The Industrials sector on HKSE has delivered 28.98% returns over the past year, outpacing broader market gains. China High Speed Transmission Equipment operates in Industrial Machinery, a subsector benefiting from renewable energy buildout and rail infrastructure modernization. The company manufactures gearboxes for wind turbines, rail vehicles, industrial applications, and robot reducers.

With 80,390 full-time employees and operations spanning China and international markets, the company is positioned to capture growth from the global energy transition. Revenue per share reached HK$13.39 trailing twelve months, though profitability pressures from competitive markets and supply chain costs have weighed on margins.

Technical Setup Suggests Consolidation Phase

The Relative Strength Index (RSI) sits at 51.59, indicating neutral momentum without overbought conditions. The stock trades within Bollinger Bands with the upper band at HK$2.33 and lower band at HK$1.42, suggesting room for further upside before hitting resistance. The 52-week range spans HK$0.81 to HK$2.56, with today’s close near the upper end of recent trading.

Meyka AI rates 0658.HK with a grade of B, suggesting a HOLD recommendation. This grade factors in S&P 500 benchmark comparison, sector performance, financial growth, key metrics, and analyst consensus. These grades are not guaranteed and we are not financial advisors. Track 0658.HK on Meyka for real-time updates and technical analysis.

Final Thoughts

China High Speed Transmission Equipment Group’s 31.8% surge reflects growing confidence in renewable energy infrastructure plays. While profitability challenges persist, the company’s deep valuation discount, strong cash reserves, and exposure to structural growth trends in wind energy and industrial automation provide a compelling risk-reward setup. Investors should monitor upcoming earnings announcements scheduled for September 2, 2026, and track sector momentum as global renewable energy investments accelerate. The stock’s position above key moving averages suggests near-term technical strength, though fundamental improvements in margins remain critical for sustained gains.

FAQs

Why did 0658.HK stock surge 31.8% today?

Strong volume buying (4.76x average) driven by renewed investor interest in renewable energy. The company’s wind turbine gearbox manufacturing benefits from global energy transition trends.

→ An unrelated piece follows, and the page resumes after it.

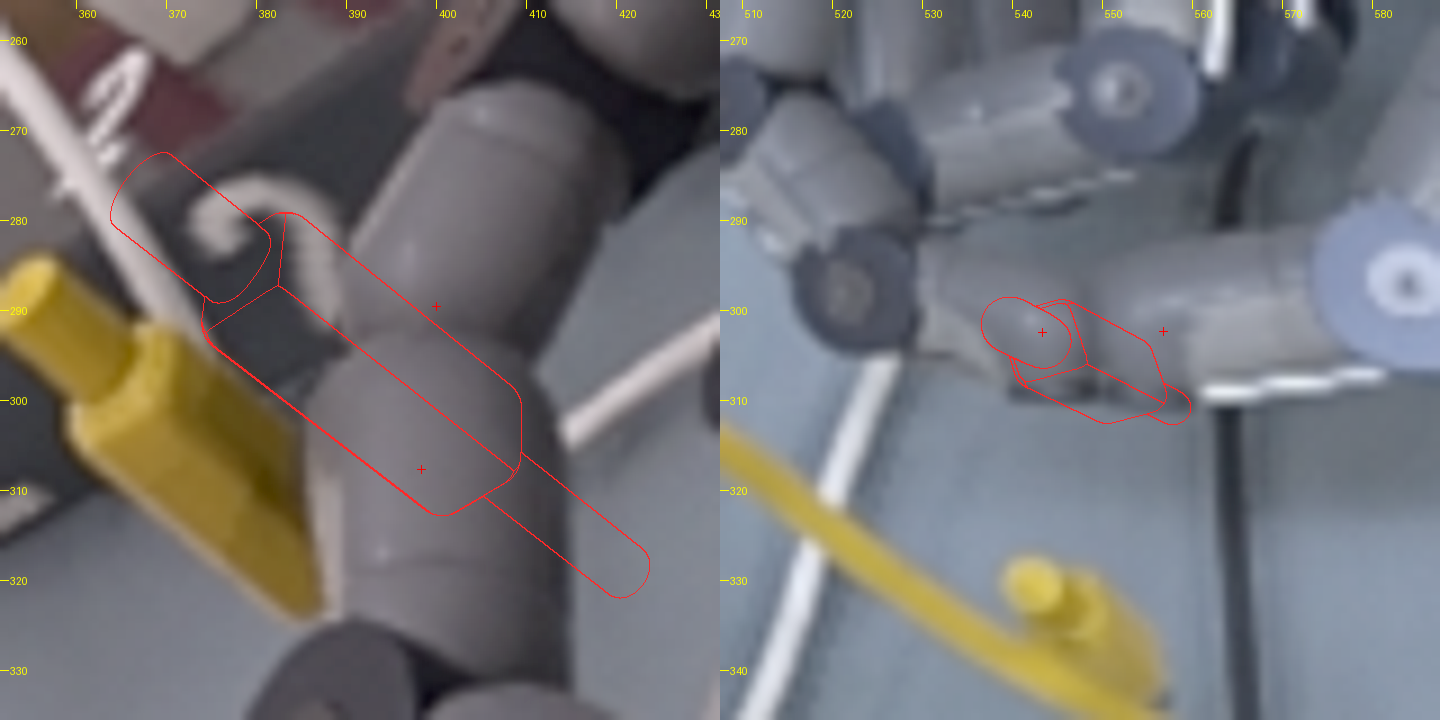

What is the current price-to-book ratio for 0658.HK?

The stock trades at 0.33 price-to-book ratio, indicating significant undervaluation relative to tangible book value of HK$7.85 per share, suggesting potential value for contrarian investors.

Is 0658.HK profitable?

The company reported negative EPS of HK$-4.34 and negative ROE of -73.8% (TTM). However, it maintains strong cash reserves of HK$3.90 per share and positive revenue generation.

Disclaimer:

Stock markets involve risks. This content is for informational purposes only. Past performance does not guarantee future results. Meyka AI PTY LTD provides market analysis and data insights, not financial advice. Always conduct your own research and consider consulting a licensed financial advisor.